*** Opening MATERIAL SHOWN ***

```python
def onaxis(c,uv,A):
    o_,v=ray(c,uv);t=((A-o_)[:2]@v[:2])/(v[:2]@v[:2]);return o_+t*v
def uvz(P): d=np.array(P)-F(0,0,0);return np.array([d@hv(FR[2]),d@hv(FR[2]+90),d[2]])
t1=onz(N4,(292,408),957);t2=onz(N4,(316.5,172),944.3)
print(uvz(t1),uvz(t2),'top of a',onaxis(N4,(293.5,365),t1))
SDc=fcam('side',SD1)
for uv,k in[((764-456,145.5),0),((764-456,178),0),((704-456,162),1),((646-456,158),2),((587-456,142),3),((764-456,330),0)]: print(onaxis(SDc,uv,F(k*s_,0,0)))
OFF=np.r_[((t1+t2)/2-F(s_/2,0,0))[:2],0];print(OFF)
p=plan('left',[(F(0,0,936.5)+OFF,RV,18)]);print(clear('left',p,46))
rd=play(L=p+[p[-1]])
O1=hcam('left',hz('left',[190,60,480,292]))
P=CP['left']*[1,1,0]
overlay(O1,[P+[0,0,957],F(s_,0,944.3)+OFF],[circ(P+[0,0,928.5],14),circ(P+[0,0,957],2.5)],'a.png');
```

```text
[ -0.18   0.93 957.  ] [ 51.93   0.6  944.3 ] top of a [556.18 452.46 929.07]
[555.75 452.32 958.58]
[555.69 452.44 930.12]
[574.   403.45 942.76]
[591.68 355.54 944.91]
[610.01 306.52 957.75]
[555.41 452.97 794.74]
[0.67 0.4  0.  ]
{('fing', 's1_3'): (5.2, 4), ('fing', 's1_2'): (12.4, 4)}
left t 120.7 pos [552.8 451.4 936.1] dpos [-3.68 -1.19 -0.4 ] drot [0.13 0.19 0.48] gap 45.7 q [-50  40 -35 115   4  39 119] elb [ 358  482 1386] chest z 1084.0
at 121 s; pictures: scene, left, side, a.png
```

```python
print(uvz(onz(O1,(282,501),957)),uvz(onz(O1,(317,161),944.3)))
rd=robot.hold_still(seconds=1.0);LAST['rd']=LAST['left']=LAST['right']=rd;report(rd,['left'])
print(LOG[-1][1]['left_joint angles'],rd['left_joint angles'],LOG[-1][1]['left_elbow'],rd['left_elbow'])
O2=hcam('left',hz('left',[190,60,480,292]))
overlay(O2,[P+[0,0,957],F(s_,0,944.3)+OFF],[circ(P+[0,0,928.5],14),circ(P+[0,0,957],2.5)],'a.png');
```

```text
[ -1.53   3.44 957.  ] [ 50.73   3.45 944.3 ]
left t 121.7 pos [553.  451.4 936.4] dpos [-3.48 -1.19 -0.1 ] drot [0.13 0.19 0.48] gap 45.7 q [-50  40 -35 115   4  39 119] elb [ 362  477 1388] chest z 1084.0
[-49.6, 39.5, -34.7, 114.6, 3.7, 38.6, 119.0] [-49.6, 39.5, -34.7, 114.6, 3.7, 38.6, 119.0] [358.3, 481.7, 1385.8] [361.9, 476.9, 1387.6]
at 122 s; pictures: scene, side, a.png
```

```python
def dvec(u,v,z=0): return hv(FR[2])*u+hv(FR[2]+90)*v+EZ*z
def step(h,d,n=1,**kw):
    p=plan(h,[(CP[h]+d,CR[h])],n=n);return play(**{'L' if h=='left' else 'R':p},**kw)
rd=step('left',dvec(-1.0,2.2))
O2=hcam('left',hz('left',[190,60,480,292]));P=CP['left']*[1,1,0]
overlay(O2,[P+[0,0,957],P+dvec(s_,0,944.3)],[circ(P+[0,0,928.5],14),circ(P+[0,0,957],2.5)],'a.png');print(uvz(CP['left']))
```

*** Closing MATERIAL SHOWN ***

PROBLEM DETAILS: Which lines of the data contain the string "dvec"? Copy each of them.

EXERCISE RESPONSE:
def dvec(u,v,z=0): return hv(FR[2])*u+hv(FR[2]+90)*v+EZ*z
rd=step('left',dvec(-1.0,2.2))
overlay(O2,[P+[0,0,957],P+dvec(s_,0,944.3)],[circ(P+[0,0,928.5],14),circ(P+[0,0,957],2.5)],'a.png');print(uvz(CP['left']))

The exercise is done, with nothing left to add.